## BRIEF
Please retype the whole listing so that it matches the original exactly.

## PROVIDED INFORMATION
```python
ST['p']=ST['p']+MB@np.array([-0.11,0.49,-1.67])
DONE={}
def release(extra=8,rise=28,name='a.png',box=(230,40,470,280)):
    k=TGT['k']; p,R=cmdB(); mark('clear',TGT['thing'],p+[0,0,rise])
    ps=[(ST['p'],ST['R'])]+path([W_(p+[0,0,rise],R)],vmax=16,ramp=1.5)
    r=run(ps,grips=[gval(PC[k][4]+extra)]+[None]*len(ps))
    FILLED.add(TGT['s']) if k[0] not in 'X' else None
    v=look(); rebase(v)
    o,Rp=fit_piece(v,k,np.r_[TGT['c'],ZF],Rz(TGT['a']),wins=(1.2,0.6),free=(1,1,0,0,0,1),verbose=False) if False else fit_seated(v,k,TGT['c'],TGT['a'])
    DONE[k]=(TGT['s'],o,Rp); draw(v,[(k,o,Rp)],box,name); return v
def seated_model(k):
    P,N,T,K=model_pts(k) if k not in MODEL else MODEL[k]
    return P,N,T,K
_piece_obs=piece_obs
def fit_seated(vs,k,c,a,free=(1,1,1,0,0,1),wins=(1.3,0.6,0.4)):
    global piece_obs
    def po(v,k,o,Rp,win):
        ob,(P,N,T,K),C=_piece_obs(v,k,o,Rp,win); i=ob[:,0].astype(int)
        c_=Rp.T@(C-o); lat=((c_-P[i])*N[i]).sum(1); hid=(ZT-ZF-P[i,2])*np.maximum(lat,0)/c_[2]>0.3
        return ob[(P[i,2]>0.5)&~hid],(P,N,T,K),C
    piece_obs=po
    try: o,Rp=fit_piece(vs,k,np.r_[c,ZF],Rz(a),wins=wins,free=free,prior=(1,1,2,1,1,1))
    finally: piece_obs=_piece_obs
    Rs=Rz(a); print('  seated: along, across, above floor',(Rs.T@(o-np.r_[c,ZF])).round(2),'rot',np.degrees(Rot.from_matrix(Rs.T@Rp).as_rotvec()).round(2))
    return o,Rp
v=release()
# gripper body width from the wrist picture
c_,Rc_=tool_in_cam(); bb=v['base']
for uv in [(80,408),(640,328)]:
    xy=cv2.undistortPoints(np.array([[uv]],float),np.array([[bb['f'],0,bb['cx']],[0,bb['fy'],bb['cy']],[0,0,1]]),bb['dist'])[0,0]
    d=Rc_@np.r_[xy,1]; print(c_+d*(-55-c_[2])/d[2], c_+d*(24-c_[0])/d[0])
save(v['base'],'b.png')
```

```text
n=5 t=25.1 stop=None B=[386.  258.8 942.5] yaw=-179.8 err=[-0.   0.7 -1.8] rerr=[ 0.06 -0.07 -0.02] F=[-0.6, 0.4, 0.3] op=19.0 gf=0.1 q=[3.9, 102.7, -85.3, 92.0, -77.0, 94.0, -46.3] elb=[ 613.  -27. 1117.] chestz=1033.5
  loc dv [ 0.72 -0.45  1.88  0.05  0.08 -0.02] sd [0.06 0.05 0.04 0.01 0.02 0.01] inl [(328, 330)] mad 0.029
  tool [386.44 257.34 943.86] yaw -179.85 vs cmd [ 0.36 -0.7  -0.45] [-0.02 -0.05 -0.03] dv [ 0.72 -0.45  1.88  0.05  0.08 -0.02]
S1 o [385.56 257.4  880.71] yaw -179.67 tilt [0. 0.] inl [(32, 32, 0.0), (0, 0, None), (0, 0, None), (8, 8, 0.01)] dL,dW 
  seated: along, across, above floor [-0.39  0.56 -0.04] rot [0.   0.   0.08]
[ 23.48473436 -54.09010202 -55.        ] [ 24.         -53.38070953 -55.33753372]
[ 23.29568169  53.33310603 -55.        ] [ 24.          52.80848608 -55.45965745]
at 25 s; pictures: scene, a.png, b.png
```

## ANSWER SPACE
```python
ST['p']=ST['p']+MB@np.array([-0.11,0.49,-1.67])
DONE={}
def release(extra=8,rise=28,name='a.png',box=(230,40,470,280)):
    k=TGT['k']; p,R=cmdB(); mark('clear',TGT['thing'],p+[0,0,rise])
    ps=[(ST['p'],ST['R'])]+path([W_(p+[0,0,rise],R)],vmax=16,ramp=1.5)
    r=run(ps,grips=[gval(PC[k][4]+extra)]+[None]*len(ps))
    FILLED.add(TGT['s']) if k[0] not in 'X' else None
    v=look(); rebase(v)
    o,Rp=fit_piece(v,k,np.r_[TGT['c'],ZF],Rz(TGT['a']),wins=(1.2,0.6),free=(1,1,0,0,0,1),verbose=False) if False else fit_seated(v,k,TGT['c'],TGT['a'])
    DONE[k]=(TGT['s'],o,Rp); draw(v,[(k,o,Rp)],box,name); return v
def seated_model(k):
    P,N,T,K=model_pts(k) if k not in MODEL else MODEL[k]
    return P,N,T,K
_piece_obs=piece_obs
def fit_seated(vs,k,c,a,free=(1,1,1,0,0,1),wins=(1.3,0.6,0.4)):
    global piece_obs
    def po(v,k,o,Rp,win):
        ob,(P,N,T,K),C=_piece_obs(v,k,o,Rp,win); i=ob[:,0].astype(int)
        c_=Rp.T@(C-o); lat=((c_-P[i])*N[i]).sum(1); hid=(ZT-ZF-P[i,2])*np.maximum(lat,0)/c_[2]>0.3
        return ob[(P[i,2]>0.5)&~hid],(P,N,T,K),C
    piece_obs=po
    try: o,Rp=fit_piece(vs,k,np.r_[c,ZF],Rz(a),wins=wins,free=free,prior=(1,1,2,1,1,1))
    finally: piece_obs=_piece_obs
    Rs=Rz(a); print('  seated: along, across, above floor',(Rs.T@(o-np.r_[c,ZF])).round(2),'rot',np.degrees(Rot.from_matrix(Rs.T@Rp).as_rotvec()).round(2))
    return o,Rp
v=release()
# gripper body width from the wrist picture
c_,Rc_=tool_in_cam(); bb=v['base']
for uv in [(80,408),(640,328)]:
    xy=cv2.undistortPoints(np.array([[uv]],float),np.array([[bb['f'],0,bb['cx']],[0,bb['fy'],bb['cy']],[0,0,1]]),bb['dist'])[0,0]
    d=Rc_@np.r_[xy,1]; print(c_+d*(-55-c_[2])/d[2], c_+d*(24-c_[0])/d[0])
save(v['base'],'b.png')
```

```text
n=5 t=25.1 stop=None B=[386.  258.8 942.5] yaw=-179.8 err=[-0.   0.7 -1.8] rerr=[ 0.06 -0.07 -0.02] F=[-0.6, 0.4, 0.3] op=19.0 gf=0.1 q=[3.9, 102.7, -85.3, 92.0, -77.0, 94.0, -46.3] elb=[ 613.  -27. 1117.] chestz=1033.5
  loc dv [ 0.72 -0.45  1.88  0.05  0.08 -0.02] sd [0.06 0.05 0.04 0.01 0.02 0.01] inl [(328, 330)] mad 0.029
  tool [386.44 257.34 943.86] yaw -179.85 vs cmd [ 0.36 -0.7  -0.45] [-0.02 -0.05 -0.03] dv [ 0.72 -0.45  1.88  0.05  0.08 -0.02]
S1 o [385.56 257.4  880.71] yaw -179.67 tilt [0. 0.] inl [(32, 32, 0.0), (0, 0, None), (0, 0, None), (8, 8, 0.01)] dL,dW 
  seated: along, across, above floor [-0.39  0.56 -0.04] rot [0.   0.   0.08]
[ 23.48473436 -54.09010202 -55.        ] [ 24.         -53.38070953 -55.33753372]
[ 23.29568169  53.33310603 -55.        ] [ 24.          52.80848608 -55.45965745]
at 25 s; pictures: scene, a.png, b.png
```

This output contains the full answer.